Причина этого отвращения молодого юриста к навязанной ему специальности заключалась в ее тогдашнем безобразном состоянии в Англии, в массе противоречивых законов благодаря отсутствию кодификации, в преобладании бессмысленных форм, в разных подвохах и уловках, практиковавшихся при защите дел на суде. Бентам был слишком чистоплотный человек, чтобы не брезговать подобными приемами, оскорблявшими его нравственное достоинство, приемами, недостойными уважающего себя общественного деятеля. Как натура цельная, неспособная ни на какие компромиссы, Бентам нашел единственное средство выйти из этого положения – расстаться с адвокатурой, несмотря на протест отца и на ухудшение своего материального положения.
Милль вполне одобряет этот поступок молодого человека. Все судьи и адвокаты, говорит он, сознают это положение, но совесть этих ученых людей мало смущается. Напротив, при каждом удобном случае они провозглашают, что английское законодательство – это венец человеческого ума. Тысячи молодых людей в течение целого ряда поколений находились и находятся теперь в тогдашнем положении Иеремии. «Один только Бентам имел довольно нравственной чувствительности и независимости ума, чтобы сказать себе, что между словом и делом лежит целая пропасть. Только редкому единению независимости духа и нравственной высоты мы обязаны тем, что Бентам поступил так, а не иначе».
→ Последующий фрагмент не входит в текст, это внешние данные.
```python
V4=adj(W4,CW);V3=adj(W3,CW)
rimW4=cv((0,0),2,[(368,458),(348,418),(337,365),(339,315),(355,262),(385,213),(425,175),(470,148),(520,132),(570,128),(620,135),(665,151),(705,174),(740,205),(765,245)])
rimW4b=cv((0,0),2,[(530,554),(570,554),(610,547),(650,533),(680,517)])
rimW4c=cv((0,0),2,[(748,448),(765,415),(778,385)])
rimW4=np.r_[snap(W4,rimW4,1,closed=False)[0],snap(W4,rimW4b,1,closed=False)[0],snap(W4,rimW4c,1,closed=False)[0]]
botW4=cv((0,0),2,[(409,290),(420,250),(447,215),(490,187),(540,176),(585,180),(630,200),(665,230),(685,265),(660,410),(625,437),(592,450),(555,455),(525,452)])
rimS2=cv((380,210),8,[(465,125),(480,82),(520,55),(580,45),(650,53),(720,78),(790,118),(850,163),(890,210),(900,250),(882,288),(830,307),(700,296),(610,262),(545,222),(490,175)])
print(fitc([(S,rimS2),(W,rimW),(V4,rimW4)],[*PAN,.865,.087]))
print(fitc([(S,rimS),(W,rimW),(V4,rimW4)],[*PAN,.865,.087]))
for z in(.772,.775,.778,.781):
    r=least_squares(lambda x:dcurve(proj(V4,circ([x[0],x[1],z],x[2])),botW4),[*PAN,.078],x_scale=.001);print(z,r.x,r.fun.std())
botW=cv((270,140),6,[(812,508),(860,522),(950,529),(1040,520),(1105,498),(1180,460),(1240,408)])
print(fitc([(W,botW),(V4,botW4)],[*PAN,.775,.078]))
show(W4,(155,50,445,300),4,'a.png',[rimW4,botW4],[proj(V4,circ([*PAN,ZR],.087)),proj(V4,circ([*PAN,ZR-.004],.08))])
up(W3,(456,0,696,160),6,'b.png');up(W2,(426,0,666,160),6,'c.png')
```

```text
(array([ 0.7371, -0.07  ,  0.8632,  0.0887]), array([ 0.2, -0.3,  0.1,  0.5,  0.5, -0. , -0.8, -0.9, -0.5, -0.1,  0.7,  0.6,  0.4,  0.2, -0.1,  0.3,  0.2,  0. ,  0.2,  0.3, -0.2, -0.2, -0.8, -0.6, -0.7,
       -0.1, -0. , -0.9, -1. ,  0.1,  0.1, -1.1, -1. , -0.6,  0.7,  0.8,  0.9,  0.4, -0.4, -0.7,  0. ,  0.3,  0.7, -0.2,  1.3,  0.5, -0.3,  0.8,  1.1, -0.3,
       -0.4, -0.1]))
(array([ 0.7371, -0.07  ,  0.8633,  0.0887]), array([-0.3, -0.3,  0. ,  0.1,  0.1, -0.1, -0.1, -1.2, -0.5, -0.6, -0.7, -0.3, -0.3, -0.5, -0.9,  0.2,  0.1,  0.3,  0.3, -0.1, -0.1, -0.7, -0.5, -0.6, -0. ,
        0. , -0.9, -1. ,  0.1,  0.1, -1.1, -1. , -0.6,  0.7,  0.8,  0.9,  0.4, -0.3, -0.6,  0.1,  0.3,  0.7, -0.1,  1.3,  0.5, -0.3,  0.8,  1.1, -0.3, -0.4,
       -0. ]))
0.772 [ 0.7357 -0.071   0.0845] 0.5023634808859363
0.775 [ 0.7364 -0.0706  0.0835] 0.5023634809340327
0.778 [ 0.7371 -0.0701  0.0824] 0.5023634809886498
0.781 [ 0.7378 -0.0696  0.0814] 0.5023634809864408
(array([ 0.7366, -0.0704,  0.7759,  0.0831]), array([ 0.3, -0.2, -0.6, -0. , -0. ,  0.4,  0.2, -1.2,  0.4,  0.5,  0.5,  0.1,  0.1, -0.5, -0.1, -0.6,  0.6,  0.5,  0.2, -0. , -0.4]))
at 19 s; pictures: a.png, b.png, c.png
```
Перспектива предстоявших тяжелых лишений, неизбежных при жестокой борьбе за существование, не испугала молодого человека. Решение его было бесповоротным и стоило ему многих нравственных страданий – при виде отца, глубоко огорченного поступком своего любимого «fils Ieremy», как он любил называть его по-французски.[1] По свойству своей натуры Бентам имел менее всего шансов сделаться юристом-практиком. Резкий контраст, существующий между отвлеченными правовыми нормами и их осуществлением на практике, производил отталкивающее впечатление на молодого мыслителя, ценившего философскую систему права, ничего общего не имеющую с тупым идолопоклонством перед буквой часто меняющихся законов.
1
В своей «Хрестоматии» Бентам следующим образом характеризует родительское честолюбие, которое не удалось осуществить: «Честолюбие аптекаря, – говорит он, – состоит в том, чтобы видеть своего сына препрославленным врачом, атторнея – чтобы сын его был лордом-канцлером, сельского священника – иметь сына архиепископом».